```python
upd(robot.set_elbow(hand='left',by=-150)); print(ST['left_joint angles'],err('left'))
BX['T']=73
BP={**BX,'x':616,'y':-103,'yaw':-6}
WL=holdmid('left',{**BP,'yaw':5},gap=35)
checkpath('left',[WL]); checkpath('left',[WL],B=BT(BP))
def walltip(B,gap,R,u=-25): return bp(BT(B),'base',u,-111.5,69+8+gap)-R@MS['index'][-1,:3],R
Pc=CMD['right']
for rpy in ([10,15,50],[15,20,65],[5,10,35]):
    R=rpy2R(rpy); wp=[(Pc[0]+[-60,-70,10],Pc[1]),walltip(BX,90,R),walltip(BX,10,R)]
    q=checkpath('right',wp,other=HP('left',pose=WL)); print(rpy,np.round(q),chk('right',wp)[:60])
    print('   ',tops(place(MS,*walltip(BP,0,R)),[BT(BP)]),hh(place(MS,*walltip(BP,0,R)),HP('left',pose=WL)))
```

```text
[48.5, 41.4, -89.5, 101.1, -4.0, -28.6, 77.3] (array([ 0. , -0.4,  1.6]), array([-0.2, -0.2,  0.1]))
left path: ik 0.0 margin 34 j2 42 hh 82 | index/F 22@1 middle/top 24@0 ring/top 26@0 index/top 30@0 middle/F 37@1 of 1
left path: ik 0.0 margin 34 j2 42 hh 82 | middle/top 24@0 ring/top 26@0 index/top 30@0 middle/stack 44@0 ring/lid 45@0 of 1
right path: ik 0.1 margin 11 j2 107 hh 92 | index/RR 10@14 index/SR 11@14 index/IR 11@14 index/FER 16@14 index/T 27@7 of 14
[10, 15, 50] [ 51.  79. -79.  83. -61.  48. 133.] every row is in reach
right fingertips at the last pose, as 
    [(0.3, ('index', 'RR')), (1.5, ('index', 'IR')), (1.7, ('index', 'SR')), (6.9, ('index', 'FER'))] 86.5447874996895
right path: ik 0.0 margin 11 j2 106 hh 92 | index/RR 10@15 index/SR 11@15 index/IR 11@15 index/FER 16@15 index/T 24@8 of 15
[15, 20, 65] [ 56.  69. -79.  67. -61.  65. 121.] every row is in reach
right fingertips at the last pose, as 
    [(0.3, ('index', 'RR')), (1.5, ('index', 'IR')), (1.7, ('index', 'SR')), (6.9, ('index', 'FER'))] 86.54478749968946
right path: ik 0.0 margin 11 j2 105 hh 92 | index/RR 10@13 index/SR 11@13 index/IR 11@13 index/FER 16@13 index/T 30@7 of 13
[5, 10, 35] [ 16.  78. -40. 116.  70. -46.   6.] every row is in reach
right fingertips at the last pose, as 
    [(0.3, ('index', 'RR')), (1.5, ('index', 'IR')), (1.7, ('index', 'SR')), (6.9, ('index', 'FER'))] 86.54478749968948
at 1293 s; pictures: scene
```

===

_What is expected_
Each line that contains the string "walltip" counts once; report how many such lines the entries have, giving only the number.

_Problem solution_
3